In case you’re not a sports fan, or you live under a rock –and many would say the two go hand in hand– this past Spring was filled with talk radio topics and blogs about Donald Sterling, the soon-to-be former owner of the Los Angeles Clippers, a professional basketball team. Topics ranged from racism (and hypocrisy) to geriatric cradle robbing to privacy rights.
Sterling is a billionaire in his 80s and is one of the more hated sports owners for two reasons: perpetual futility of the Clippers for close to 3 decades (until the past two seasons) and shrewd landlord practices including shades of racist views and approaches.

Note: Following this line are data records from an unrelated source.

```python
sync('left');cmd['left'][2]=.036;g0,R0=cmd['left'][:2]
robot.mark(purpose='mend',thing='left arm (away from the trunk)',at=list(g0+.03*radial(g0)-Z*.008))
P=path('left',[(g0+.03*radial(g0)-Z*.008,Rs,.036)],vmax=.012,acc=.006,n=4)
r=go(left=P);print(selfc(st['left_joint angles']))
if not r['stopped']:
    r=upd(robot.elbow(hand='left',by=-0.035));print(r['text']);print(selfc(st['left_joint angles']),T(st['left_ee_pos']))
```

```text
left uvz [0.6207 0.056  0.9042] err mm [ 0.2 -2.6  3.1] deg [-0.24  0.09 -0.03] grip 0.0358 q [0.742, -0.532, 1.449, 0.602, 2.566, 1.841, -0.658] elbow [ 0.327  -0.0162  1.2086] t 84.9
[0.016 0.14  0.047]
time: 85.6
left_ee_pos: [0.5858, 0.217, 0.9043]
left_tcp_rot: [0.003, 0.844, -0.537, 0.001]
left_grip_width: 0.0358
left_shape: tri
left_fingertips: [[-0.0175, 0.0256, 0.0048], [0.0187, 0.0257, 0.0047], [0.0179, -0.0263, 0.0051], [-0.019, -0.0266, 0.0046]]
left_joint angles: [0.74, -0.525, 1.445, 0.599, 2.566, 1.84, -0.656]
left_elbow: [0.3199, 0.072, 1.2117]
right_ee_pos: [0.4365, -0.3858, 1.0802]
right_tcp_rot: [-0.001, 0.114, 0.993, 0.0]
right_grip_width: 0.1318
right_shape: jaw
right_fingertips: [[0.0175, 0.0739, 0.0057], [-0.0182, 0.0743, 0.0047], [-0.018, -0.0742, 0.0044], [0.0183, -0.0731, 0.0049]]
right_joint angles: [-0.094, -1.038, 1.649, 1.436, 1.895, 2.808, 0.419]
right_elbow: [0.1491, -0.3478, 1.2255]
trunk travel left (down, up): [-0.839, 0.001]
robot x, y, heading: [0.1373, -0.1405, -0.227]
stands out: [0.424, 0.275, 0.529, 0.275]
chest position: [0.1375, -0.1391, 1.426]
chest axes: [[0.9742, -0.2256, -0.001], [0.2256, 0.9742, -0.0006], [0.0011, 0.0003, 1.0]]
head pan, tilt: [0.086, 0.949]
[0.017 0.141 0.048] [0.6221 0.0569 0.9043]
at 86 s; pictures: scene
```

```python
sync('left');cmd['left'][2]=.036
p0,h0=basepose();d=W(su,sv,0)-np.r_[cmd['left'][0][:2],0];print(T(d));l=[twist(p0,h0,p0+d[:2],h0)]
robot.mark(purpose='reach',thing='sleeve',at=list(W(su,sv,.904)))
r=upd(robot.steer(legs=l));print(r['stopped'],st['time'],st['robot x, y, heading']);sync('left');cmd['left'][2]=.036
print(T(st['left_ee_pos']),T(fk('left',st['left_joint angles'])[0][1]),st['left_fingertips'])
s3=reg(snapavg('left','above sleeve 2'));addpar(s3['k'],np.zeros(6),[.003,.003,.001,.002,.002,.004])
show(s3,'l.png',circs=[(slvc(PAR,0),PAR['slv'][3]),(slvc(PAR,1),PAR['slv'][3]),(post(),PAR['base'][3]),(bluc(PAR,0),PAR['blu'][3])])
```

Donald, who appears to have nothing more than a business relationship with his wife, has been openly dating young, female “friends” who have no marketable skills –as seems to be the case with dozens of people in reality t.v. these days. In the Spring, one such friend (who I refuse to give a line of publicity to) capitalized on her friendship, receiving a house, car and all kinds of clothes and jewelry. And, as is common with this type of sycophant, she wasn’t satisfied and turned to extortion. When she didn’t get her way, a voice recording of a private conversation was “unintentionally” released to the public where Sterling stated his preference that she not bring men of a certain race to Clippers games.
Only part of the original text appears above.